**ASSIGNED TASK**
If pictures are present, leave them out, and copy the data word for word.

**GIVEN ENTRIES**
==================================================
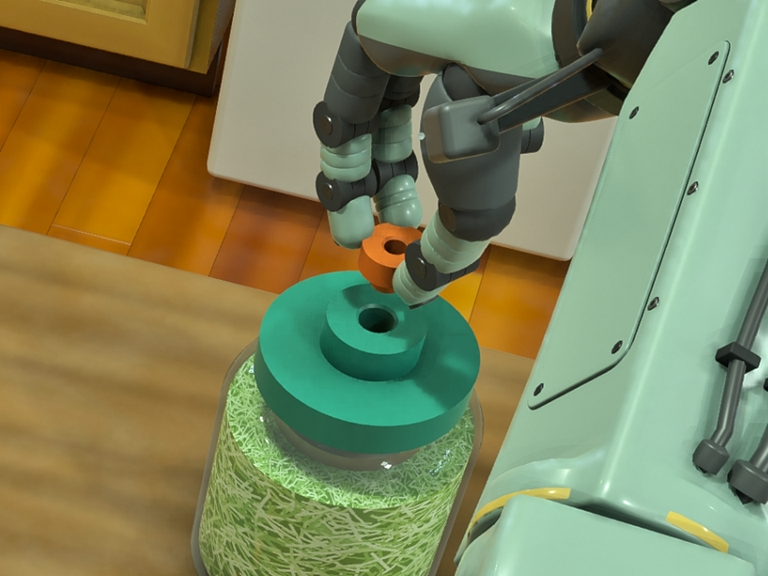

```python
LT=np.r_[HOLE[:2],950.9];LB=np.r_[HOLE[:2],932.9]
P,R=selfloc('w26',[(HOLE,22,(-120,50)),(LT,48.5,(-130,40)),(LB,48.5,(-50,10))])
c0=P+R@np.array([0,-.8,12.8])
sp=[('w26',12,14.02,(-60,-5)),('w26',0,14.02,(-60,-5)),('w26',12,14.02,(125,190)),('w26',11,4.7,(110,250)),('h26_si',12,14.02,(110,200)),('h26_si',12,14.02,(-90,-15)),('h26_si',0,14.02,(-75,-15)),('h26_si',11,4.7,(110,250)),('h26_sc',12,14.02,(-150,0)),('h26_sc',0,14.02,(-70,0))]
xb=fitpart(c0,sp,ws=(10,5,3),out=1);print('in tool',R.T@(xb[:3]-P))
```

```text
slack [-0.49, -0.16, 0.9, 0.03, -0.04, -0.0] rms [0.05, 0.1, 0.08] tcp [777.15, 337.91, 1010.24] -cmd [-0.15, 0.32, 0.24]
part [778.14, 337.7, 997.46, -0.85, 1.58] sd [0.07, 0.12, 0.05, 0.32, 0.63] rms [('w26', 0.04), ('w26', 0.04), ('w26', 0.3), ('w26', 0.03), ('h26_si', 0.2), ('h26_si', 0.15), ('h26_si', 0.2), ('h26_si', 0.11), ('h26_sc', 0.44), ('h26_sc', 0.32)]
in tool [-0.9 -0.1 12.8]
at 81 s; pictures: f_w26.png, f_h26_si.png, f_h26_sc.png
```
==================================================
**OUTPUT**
```python
LT=np.r_[HOLE[:2],950.9];LB=np.r_[HOLE[:2],932.9]
P,R=selfloc('w26',[(HOLE,22,(-120,50)),(LT,48.5,(-130,40)),(LB,48.5,(-50,10))])
c0=P+R@np.array([0,-.8,12.8])
sp=[('w26',12,14.02,(-60,-5)),('w26',0,14.02,(-60,-5)),('w26',12,14.02,(125,190)),('w26',11,4.7,(110,250)),('h26_si',12,14.02,(110,200)),('h26_si',12,14.02,(-90,-15)),('h26_si',0,14.02,(-75,-15)),('h26_si',11,4.7,(110,250)),('h26_sc',12,14.02,(-150,0)),('h26_sc',0,14.02,(-70,0))]
xb=fitpart(c0,sp,ws=(10,5,3),out=1);print('in tool',R.T@(xb[:3]-P))
```

```text
slack [-0.49, -0.16, 0.9, 0.03, -0.04, -0.0] rms [0.05, 0.1, 0.08] tcp [777.15, 337.91, 1010.24] -cmd [-0.15, 0.32, 0.24]
part [778.14, 337.7, 997.46, -0.85, 1.58] sd [0.07, 0.12, 0.05, 0.32, 0.63] rms [('w26', 0.04), ('w26', 0.04), ('w26', 0.3), ('w26', 0.03), ('h26_si', 0.2), ('h26_si', 0.15), ('h26_si', 0.2), ('h26_si', 0.11), ('h26_sc', 0.44), ('h26_sc', 0.32)]
in tool [-0.9 -0.1 12.8]
at 81 s; pictures: f_w26.png, f_h26_si.png, f_h26_sc.png
```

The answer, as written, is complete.